On To The Blast Zone

Today was a good day for a fixed-rope chute ascent. It brought back memories of "Freedom of the Hills" 4th edition. Here it was all the dust you could eat before hitting the Blast Zone section of Mt St Helens.

I had the good fortune to see Mt St Helens in summer of 1979, as thru a plexiglass dorkly, while on an abortive Ranier summit attempt. Truly one of the most gorgeous mountains I'd ever seen. 

The Blast Zone is stark, and if you've run out at Joshua Tree it'll be familiar, and suck you dry. The first two runoff streams were silty brown, and I was holding out for The Oasis. 

Perhaps it was early-onset delirium I didn't want to filter water I could plow. Down to a half-bottle, having sucked 3 other 28oz'ers dry, I was starting to leg cramp and generally question why the fuck I was out there. Speed had dropped to 2mph, and I was falling behind fast. 

Made the Oasis, drank 56oz straight out of the stream, and slowly collected my monkey-mind. A timed-out DNF was looking more likely. The various runoff crossings and desperate calorie-hunting had eaten my margin. Looking at the next climb sealed the deal.

Strite To Destination Fucked! 

On my way up to Windy Ridge, I fell in with Peter and Grady who were also 40-mile pilgrims, and were on their way out.
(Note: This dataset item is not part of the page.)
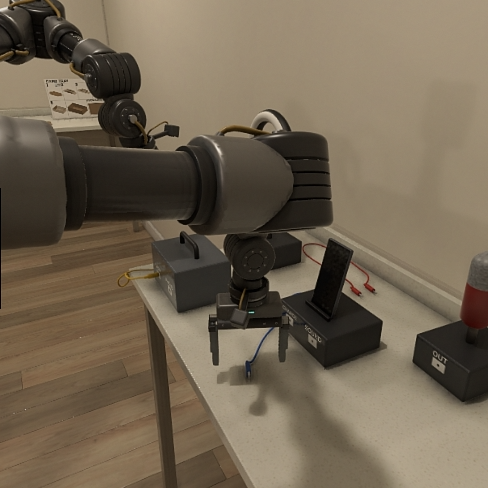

We misery-bonded over Beavis & Butthead, OzzyMan, and other divers shite to lighten the load. Grady's guts had blown up out there, and decided that was enough fun for the day.

As it worked out, we all rode in style back to the finish. I suppose we could've fought for the podium in the Buick Regal class, but we were gentlemen, and shit.

The Race

By now some impatient readers are wondering "enough of this bloated gas, dawg..." Fine. 

Candice Burt puts on a kick-ass event with the BigFoot Races. Period. So if you're not down with a real tough course, and aid positioned where you have to plan to make it in one piece, in a terrain that's fuck-all spectacular, then you need the Disney Marathons or a loop course in a park somewhere. That way you're never more than 200 yards from an asshole, if that's your bent.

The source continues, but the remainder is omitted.